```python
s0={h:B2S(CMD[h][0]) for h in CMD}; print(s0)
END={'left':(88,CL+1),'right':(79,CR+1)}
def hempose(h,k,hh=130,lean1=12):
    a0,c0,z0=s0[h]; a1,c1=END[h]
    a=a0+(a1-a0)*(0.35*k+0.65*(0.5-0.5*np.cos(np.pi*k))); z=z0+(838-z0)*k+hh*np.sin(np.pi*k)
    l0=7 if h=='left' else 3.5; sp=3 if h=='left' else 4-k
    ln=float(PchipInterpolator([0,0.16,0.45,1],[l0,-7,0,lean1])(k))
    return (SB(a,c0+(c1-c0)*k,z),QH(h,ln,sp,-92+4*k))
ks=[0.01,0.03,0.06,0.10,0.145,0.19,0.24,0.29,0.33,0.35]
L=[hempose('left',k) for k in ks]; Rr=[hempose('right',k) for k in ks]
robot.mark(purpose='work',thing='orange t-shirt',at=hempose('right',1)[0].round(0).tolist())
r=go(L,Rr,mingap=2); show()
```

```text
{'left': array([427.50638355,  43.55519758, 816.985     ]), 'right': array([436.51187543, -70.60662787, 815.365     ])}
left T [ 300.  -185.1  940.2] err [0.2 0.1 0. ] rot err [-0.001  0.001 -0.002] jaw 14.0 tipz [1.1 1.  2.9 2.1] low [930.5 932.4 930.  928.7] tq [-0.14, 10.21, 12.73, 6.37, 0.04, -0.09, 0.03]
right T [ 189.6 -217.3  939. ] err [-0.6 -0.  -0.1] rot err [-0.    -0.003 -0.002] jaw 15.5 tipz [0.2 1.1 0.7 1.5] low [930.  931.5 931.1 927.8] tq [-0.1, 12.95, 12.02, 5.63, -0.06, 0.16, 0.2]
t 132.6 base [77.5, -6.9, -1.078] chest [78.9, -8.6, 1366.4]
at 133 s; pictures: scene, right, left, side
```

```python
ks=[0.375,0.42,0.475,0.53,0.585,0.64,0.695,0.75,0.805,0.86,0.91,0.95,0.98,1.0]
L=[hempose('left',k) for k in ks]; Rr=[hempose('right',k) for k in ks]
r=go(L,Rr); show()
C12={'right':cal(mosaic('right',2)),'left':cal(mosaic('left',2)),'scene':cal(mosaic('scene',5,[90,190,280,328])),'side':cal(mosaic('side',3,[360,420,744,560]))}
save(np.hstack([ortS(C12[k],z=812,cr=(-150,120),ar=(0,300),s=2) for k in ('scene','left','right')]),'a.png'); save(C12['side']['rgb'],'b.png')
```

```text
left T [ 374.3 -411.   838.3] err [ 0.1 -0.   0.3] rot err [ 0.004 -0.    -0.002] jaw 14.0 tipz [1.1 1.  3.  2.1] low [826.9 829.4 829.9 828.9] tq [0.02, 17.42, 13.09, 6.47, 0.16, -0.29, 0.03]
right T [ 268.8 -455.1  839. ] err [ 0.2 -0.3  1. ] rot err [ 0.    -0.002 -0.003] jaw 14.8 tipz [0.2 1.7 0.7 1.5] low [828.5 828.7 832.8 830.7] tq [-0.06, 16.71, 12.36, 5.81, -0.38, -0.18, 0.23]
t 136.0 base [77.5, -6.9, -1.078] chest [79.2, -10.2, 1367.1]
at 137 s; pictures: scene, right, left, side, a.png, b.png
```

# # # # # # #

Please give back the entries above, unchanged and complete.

```python
s0={h:B2S(CMD[h][0]) for h in CMD}; print(s0)
END={'left':(88,CL+1),'right':(79,CR+1)}
def hempose(h,k,hh=130,lean1=12):
    a0,c0,z0=s0[h]; a1,c1=END[h]
    a=a0+(a1-a0)*(0.35*k+0.65*(0.5-0.5*np.cos(np.pi*k))); z=z0+(838-z0)*k+hh*np.sin(np.pi*k)
    l0=7 if h=='left' else 3.5; sp=3 if h=='left' else 4-k
    ln=float(PchipInterpolator([0,0.16,0.45,1],[l0,-7,0,lean1])(k))
    return (SB(a,c0+(c1-c0)*k,z),QH(h,ln,sp,-92+4*k))
ks=[0.01,0.03,0.06,0.10,0.145,0.19,0.24,0.29,0.33,0.35]
L=[hempose('left',k) for k in ks]; Rr=[hempose('right',k) for k in ks]
robot.mark(purpose='work',thing='orange t-shirt',at=hempose('right',1)[0].round(0).tolist())
r=go(L,Rr,mingap=2); show()
```

```text
{'left': array([427.50638355,  43.55519758, 816.985     ]), 'right': array([436.51187543, -70.60662787, 815.365     ])}
left T [ 300.  -185.1  940.2] err [0.2 0.1 0. ] rot err [-0.001  0.001 -0.002] jaw 14.0 tipz [1.1 1.  2.9 2.1] low [930.5 932.4 930.  928.7] tq [-0.14, 10.21, 12.73, 6.37, 0.04, -0.09, 0.03]
right T [ 189.6 -217.3  939. ] err [-0.6 -0.  -0.1] rot err [-0.    -0.003 -0.002] jaw 15.5 tipz [0.2 1.1 0.7 1.5] low [930.  931.5 931.1 927.8] tq [-0.1, 12.95, 12.02, 5.63, -0.06, 0.16, 0.2]
t 132.6 base [77.5, -6.9, -1.078] chest [78.9, -8.6, 1366.4]
at 133 s; pictures: scene, right, left, side
```

```python
ks=[0.375,0.42,0.475,0.53,0.585,0.64,0.695,0.75,0.805,0.86,0.91,0.95,0.98,1.0]
L=[hempose('left',k) for k in ks]; Rr=[hempose('right',k) for k in ks]
r=go(L,Rr); show()
C12={'right':cal(mosaic('right',2)),'left':cal(mosaic('left',2)),'scene':cal(mosaic('scene',5,[90,190,280,328])),'side':cal(mosaic('side',3,[360,420,744,560]))}
save(np.hstack([ortS(C12[k],z=812,cr=(-150,120),ar=(0,300),s=2) for k in ('scene','left','right')]),'a.png'); save(C12['side']['rgb'],'b.png')
```

```text
left T [ 374.3 -411.   838.3] err [ 0.1 -0.   0.3] rot err [ 0.004 -0.    -0.002] jaw 14.0 tipz [1.1 1.  3.  2.1] low [826.9 829.4 829.9 828.9] tq [0.02, 17.42, 13.09, 6.47, 0.16, -0.29, 0.03]
right T [ 268.8 -455.1  839. ] err [ 0.2 -0.3  1. ] rot err [ 0.    -0.002 -0.003] jaw 14.8 tipz [0.2 1.7 0.7 1.5] low [828.5 828.7 832.8 830.7] tq [-0.06, 16.71, 12.36, 5.81, -0.38, -0.18, 0.23]
t 136.0 base [77.5, -6.9, -1.078] chest [79.2, -10.2, 1367.1]
at 137 s; pictures: scene, right, left, side, a.png, b.png
```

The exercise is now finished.